HADRON AGE SF (40)
October 5, 2022
One in a series of posts about the 75 best sf adventures published during the genre’s Hadron Age era (from 2004–2023, according to HILOBROW’s periodization schema). For Josh Glenn’s Hadron Age Sci-Fi 75 list (a work in progress), click here.
Alix E. Harrow’s The Ten Thousand Doors of January (2020).

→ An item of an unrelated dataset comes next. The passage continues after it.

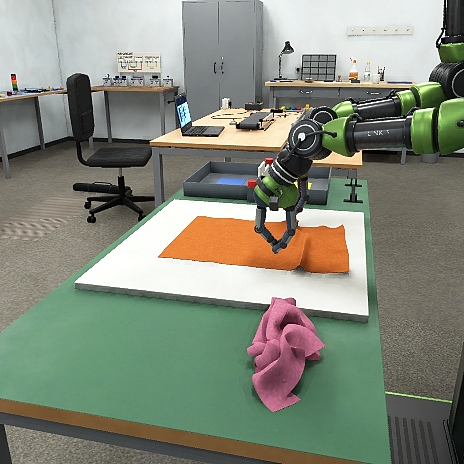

Harrow’s debut novel, set in 1901, concerns January Scaller, a red-skinned young woman whose father works for a Locke, a robber baron in the mold of William Randolph Hearst. Her mother, she believes, is dead. She discovers that our world contains all sorts of “Doors” leading to other worlds; in fact, many of the most consequential shifts in the history of humankind may have had something to do with these doors. Visitors from other worlds have been here; and some of us have visited their worlds too, returning with dangerously subversive ideas and know-how. When Scaller’s father disappears, January goes on the run; and discovers, in doing so, not only that Locke has enriched himself by exploiting these Doors… but that a reactionary — racist, sexist, misogynist — secret society exists whose mission it is to close the Doors forever. January’s autobiographical narrative, spanning decades, is interleaved with passages from a mysterious book, by “Yule Ian Scholar” — a work of fiction, or not? — that will help her understand the Doors… and her own mysterious origins, as well. Accompanied by a cadre of friends — Samuel, the grocer’s son; Jane, a Kenyan woman sent by her father to be her companion; and Bad, her ferocious dog — January roams the country, avoiding vampires and assassins, in search of a Door that will lead her… home. Along the way, she discovers the world-making and -remaking power of story telling.
Fun facts: Asked about her inspiration for the places to which her fictional Doors lead, Harrow said, “I worked backwards, beginning with a story or event in our world and imagining the secret Door that might exist behind it. The Indian Rebellion of 1857. Toussaint L’Ouverture’s revolution. Selkie stories in Maine and boo-hangs in New Orleans.”